Wrackbesuch: Reliquien ...


Erinnerungsstücke von "Fuertewolf" ...

Im ersten Teil unseres Berichts über die American Star hatten wir ihn bereits mehrfach erwähnt: Wolfgang Peter alias "Fuertewolf", der etliche Jahre die "American Star Tour" durchführte und der heute auf Lanzarote lebt.

Wie berichtet, war er selbst ebenfalls als Passagier unterwegs auf "unserem" Schiff, das damals noch SS Australis hieß ("The Australien Lady", wie die Bordzeitung sie nannte). Die Passagen des Schiffes waren seinerzeit durchnummeriert und in solche unterteilt, die Richten Norden ("northbound") verliefen und solche in südlicher Richtung ("southbound").

Nun schon Legende: Die "American Star Tour" mit "Fuertewolf" ... Bordveranstaltungen im Jahr 1970 ...

Wolfgang nahm als Passagier im Februar/März 1970 an der 23. Reise des Schiffes "southbound" teil und so ist es wirklich kein Wunder, dass er heute immer noch viele persönliche Erinnerungen an den Trip mit diesem Schiff verbindet.

So hat er noch eine ganze Reihe von Erinnerungsstücken an die SS Australis und damit auch die American Star, die für viele Fans des Wracks schon "Reliquiencharakter" hätten, wenn sie diese auch nur in ihrem eigenen Wohnzimmer aufbewahren könnten ...

Wir verfügen nun zumindest über die Bilder, die uns Wolfgang freundlicherweise von Lanzarote aus zur Verfügung gestellt hat, nachdem es nun seine eigene Webseite der "American Star Tour" leider nicht mehr gibt, die früher viele dieser Erinnerungsstücke enthielt.
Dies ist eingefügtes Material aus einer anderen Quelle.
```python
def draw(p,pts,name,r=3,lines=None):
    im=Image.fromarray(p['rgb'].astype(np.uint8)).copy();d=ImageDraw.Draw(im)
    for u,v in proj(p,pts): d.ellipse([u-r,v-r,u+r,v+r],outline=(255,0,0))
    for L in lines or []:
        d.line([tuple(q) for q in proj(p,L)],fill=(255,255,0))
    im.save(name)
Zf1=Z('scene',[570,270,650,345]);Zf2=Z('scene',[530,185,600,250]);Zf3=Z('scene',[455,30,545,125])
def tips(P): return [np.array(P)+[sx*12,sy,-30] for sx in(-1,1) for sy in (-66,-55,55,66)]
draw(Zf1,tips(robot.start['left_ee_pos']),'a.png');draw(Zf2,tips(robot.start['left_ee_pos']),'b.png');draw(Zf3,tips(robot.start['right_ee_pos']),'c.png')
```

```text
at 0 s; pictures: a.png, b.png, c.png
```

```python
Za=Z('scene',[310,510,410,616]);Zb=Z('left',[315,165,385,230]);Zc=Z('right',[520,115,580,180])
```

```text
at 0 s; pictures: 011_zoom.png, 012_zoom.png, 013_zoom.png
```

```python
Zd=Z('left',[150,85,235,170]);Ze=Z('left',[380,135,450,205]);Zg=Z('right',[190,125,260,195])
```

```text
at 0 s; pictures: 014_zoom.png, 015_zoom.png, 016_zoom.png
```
Und so werfen wir einen Blick auf alte Tischkarten, Bordzeitungen und Verkaufsprospekte des Duty Free Shops der SS Australis, die man durch Anklicken so vergrößern kann, dass auch lesbar wird, was damals so aktuell war an Bord ...     
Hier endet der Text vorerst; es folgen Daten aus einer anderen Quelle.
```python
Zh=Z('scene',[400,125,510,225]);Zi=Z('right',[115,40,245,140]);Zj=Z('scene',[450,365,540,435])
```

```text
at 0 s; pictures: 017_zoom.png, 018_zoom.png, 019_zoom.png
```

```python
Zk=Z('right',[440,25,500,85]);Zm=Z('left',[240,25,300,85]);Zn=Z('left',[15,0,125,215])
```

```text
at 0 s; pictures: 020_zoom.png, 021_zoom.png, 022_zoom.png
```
Was hatte der Duty Free Shop zu bieten ..?

Zum Menü und zum Frühstück ...

Wir danken dem "Fuertewolf" für den Einblick in seine Sammlung,
die heute sicher mehr als nur einen Erinnerungswert hat ...

Tischkarten ... ... und ein Ticket ...
Vor 36 Jahren: Die Bordzeitung vom 24.02.1970 ...

Ein Besuch im "El Naufragio" ...

Wenn es um "Reliquien" der American Star geht, darf eine Tour sicherlich nicht fehlen: Die nach Puerto del Rosario in die Cafeteria El Naufragio.

Auch dieses Lokal hat in Verbindung mit dem Wrack bereits eine Berühmtheit erlangt: Ein Großteil der Ausstattung des Lokals El Naufragio, das zu Deutsch "Der Schiffbruch" heißt und an der Avenida 1 de Mayo, Ecke Jesús y Maria liegt (siehe Ausschnitt Stadtplan unten links), stammt aus dem Schiff.

Es gibt viele Geschichten über die Art und Weise, wie diese und andere Gegenstände aus dem Schiff geholt wurden und wer dies genau machte (siehe dazu z.B. auch die Mail von M. Weiers und die Anm. der Red. unten). Wir wissen nicht, ob und wie all diese Dinge z.B. mit der Versicherung des Schiffes abgeklärt wurden, aber wir sind sicher, dass dieses (finstere?) Kapitel rund um das Wrack sicher eine lange, aber interessante Geschichte abgeben würde, wenn wir sie denn nur hätten - aber wer weiß, auf was wir im Laufe der Zeit noch alles stoßen werden ...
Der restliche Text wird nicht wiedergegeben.